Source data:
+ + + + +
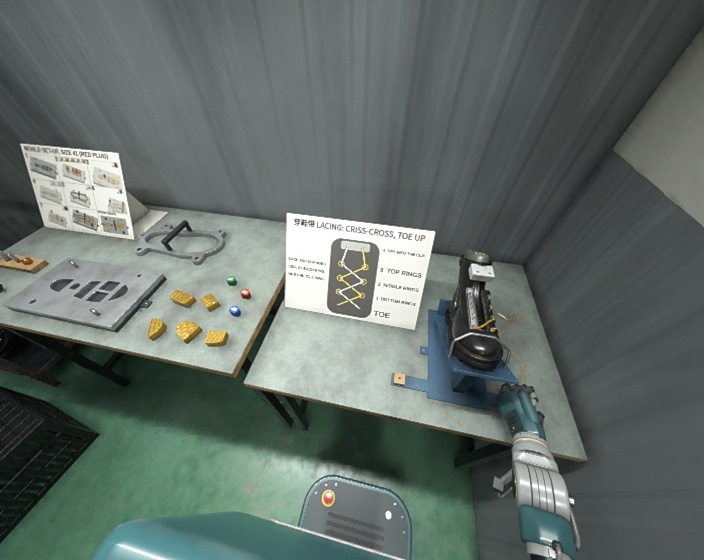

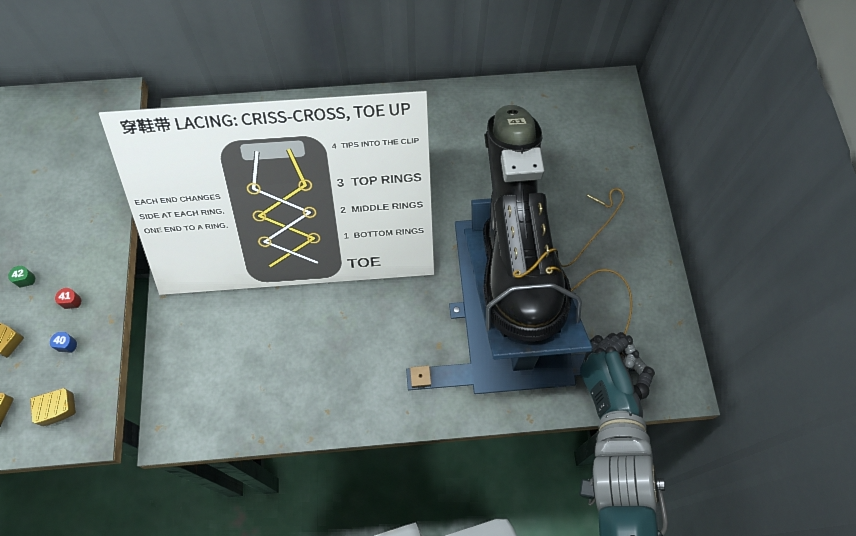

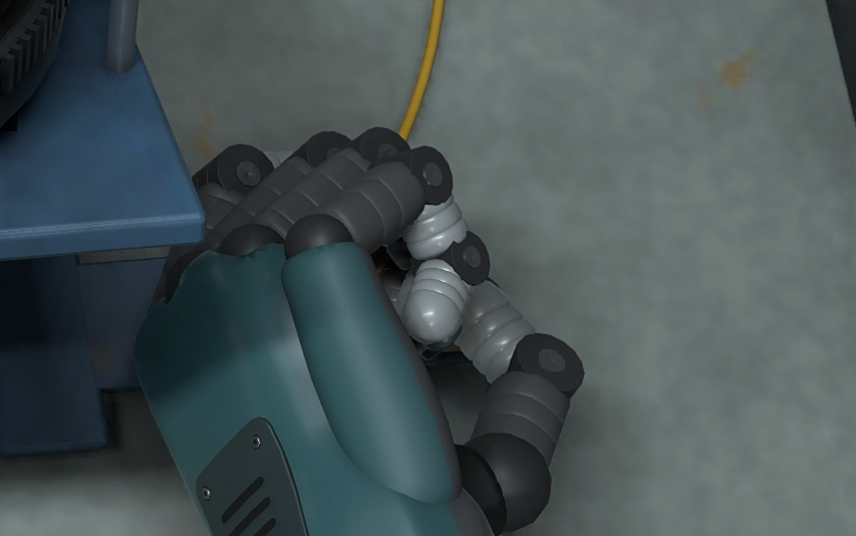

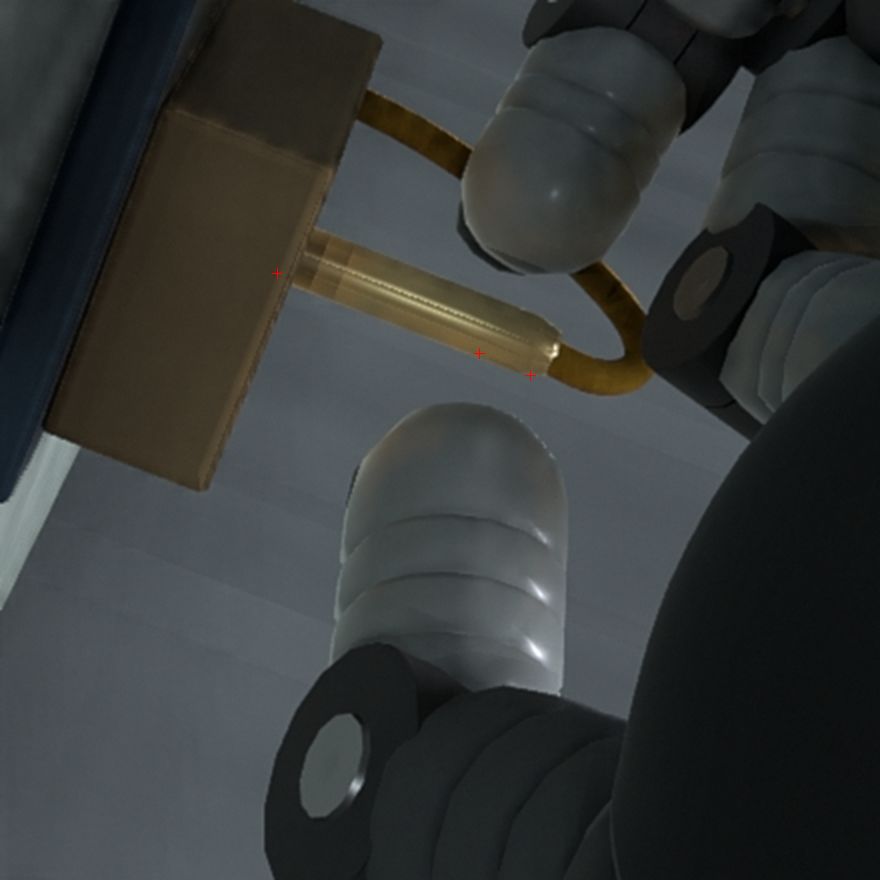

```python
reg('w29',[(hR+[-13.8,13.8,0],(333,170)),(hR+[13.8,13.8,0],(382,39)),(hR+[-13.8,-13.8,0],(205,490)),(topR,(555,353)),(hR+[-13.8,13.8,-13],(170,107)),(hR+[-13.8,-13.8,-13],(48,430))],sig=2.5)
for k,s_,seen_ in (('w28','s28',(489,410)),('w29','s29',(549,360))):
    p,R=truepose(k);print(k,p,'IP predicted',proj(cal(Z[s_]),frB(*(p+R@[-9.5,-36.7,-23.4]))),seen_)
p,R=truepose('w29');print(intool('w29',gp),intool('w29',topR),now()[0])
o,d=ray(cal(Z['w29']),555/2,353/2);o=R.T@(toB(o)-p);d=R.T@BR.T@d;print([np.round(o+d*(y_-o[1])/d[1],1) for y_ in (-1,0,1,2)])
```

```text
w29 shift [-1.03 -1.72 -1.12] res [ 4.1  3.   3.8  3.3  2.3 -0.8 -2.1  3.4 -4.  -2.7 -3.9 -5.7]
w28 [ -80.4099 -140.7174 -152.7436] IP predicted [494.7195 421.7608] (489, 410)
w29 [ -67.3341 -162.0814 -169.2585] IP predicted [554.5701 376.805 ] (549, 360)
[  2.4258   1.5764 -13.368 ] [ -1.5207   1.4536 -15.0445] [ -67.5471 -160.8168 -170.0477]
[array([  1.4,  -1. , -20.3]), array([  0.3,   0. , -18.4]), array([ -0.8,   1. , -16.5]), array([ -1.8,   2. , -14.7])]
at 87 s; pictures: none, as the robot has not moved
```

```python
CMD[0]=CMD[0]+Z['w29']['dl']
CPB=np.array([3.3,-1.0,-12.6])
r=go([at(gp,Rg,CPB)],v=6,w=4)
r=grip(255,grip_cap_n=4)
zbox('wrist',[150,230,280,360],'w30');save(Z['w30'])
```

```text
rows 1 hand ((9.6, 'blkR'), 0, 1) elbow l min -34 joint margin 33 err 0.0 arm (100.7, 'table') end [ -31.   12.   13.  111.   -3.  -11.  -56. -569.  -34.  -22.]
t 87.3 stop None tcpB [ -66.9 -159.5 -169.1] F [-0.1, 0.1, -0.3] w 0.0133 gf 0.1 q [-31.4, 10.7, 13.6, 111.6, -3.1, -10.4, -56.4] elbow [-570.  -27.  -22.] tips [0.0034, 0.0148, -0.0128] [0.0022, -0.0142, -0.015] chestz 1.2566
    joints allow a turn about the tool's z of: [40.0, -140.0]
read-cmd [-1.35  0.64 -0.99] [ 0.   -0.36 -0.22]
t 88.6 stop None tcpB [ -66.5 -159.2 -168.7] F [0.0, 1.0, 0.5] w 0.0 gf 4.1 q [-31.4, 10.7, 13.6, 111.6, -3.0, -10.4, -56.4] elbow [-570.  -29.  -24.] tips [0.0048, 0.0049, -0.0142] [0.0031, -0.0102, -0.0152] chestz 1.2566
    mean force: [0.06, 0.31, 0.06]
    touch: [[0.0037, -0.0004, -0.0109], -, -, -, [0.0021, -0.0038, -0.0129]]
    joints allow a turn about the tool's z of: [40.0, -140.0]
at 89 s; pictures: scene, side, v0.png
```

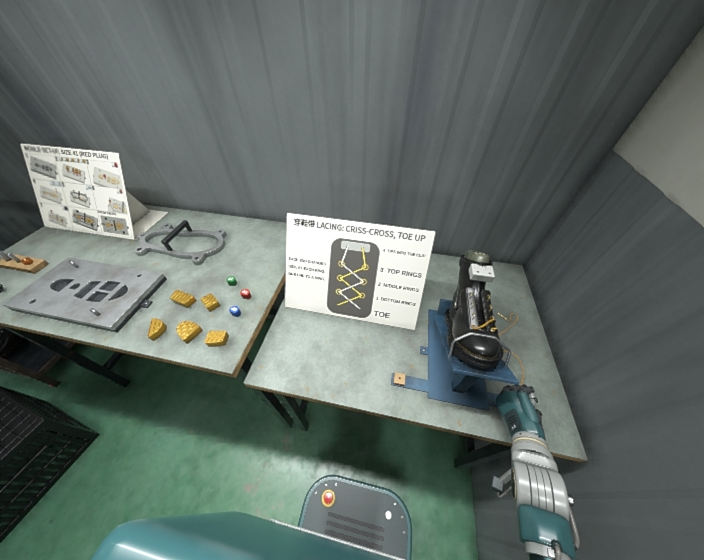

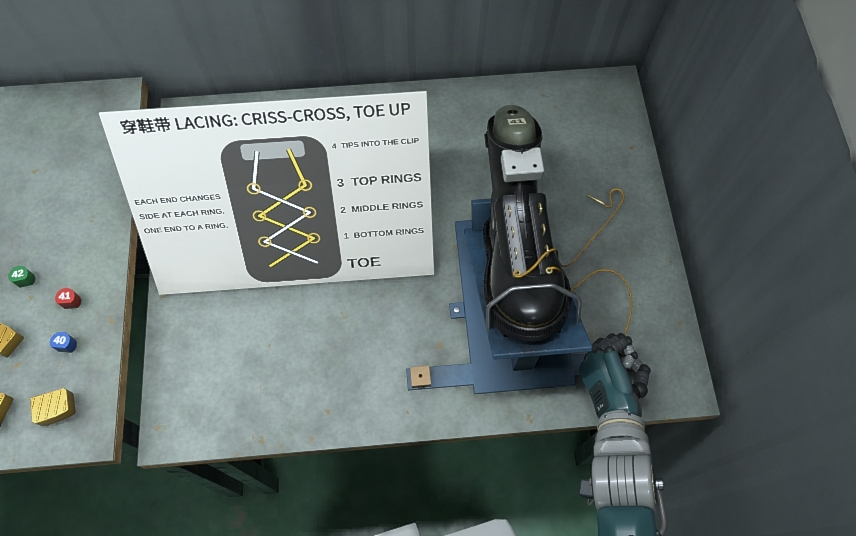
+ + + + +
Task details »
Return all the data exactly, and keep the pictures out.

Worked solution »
```python
reg('w29',[(hR+[-13.8,13.8,0],(333,170)),(hR+[13.8,13.8,0],(382,39)),(hR+[-13.8,-13.8,0],(205,490)),(topR,(555,353)),(hR+[-13.8,13.8,-13],(170,107)),(hR+[-13.8,-13.8,-13],(48,430))],sig=2.5)
for k,s_,seen_ in (('w28','s28',(489,410)),('w29','s29',(549,360))):
    p,R=truepose(k);print(k,p,'IP predicted',proj(cal(Z[s_]),frB(*(p+R@[-9.5,-36.7,-23.4]))),seen_)
p,R=truepose('w29');print(intool('w29',gp),intool('w29',topR),now()[0])
o,d=ray(cal(Z['w29']),555/2,353/2);o=R.T@(toB(o)-p);d=R.T@BR.T@d;print([np.round(o+d*(y_-o[1])/d[1],1) for y_ in (-1,0,1,2)])
```

```text
w29 shift [-1.03 -1.72 -1.12] res [ 4.1  3.   3.8  3.3  2.3 -0.8 -2.1  3.4 -4.  -2.7 -3.9 -5.7]
w28 [ -80.4099 -140.7174 -152.7436] IP predicted [494.7195 421.7608] (489, 410)
w29 [ -67.3341 -162.0814 -169.2585] IP predicted [554.5701 376.805 ] (549, 360)
[  2.4258   1.5764 -13.368 ] [ -1.5207   1.4536 -15.0445] [ -67.5471 -160.8168 -170.0477]
[array([  1.4,  -1. , -20.3]), array([  0.3,   0. , -18.4]), array([ -0.8,   1. , -16.5]), array([ -1.8,   2. , -14.7])]
at 87 s; pictures: none, as the robot has not moved
```

```python
CMD[0]=CMD[0]+Z['w29']['dl']
CPB=np.array([3.3,-1.0,-12.6])
r=go([at(gp,Rg,CPB)],v=6,w=4)
r=grip(255,grip_cap_n=4)
zbox('wrist',[150,230,280,360],'w30');save(Z['w30'])
```

```text
rows 1 hand ((9.6, 'blkR'), 0, 1) elbow l min -34 joint margin 33 err 0.0 arm (100.7, 'table') end [ -31.   12.   13.  111.   -3.  -11.  -56. -569.  -34.  -22.]
t 87.3 stop None tcpB [ -66.9 -159.5 -169.1] F [-0.1, 0.1, -0.3] w 0.0133 gf 0.1 q [-31.4, 10.7, 13.6, 111.6, -3.1, -10.4, -56.4] elbow [-570.  -27.  -22.] tips [0.0034, 0.0148, -0.0128] [0.0022, -0.0142, -0.015] chestz 1.2566
    joints allow a turn about the tool's z of: [40.0, -140.0]
read-cmd [-1.35  0.64 -0.99] [ 0.   -0.36 -0.22]
t 88.6 stop None tcpB [ -66.5 -159.2 -168.7] F [0.0, 1.0, 0.5] w 0.0 gf 4.1 q [-31.4, 10.7, 13.6, 111.6, -3.0, -10.4, -56.4] elbow [-570.  -29.  -24.] tips [0.0048, 0.0049, -0.0142] [0.0031, -0.0102, -0.0152] chestz 1.2566
    mean force: [0.06, 0.31, 0.06]
    touch: [[0.0037, -0.0004, -0.0109], -, -, -, [0.0021, -0.0038, -0.0129]]
    joints allow a turn about the tool's z of: [40.0, -140.0]
at 89 s; pictures: scene, side, v0.png
```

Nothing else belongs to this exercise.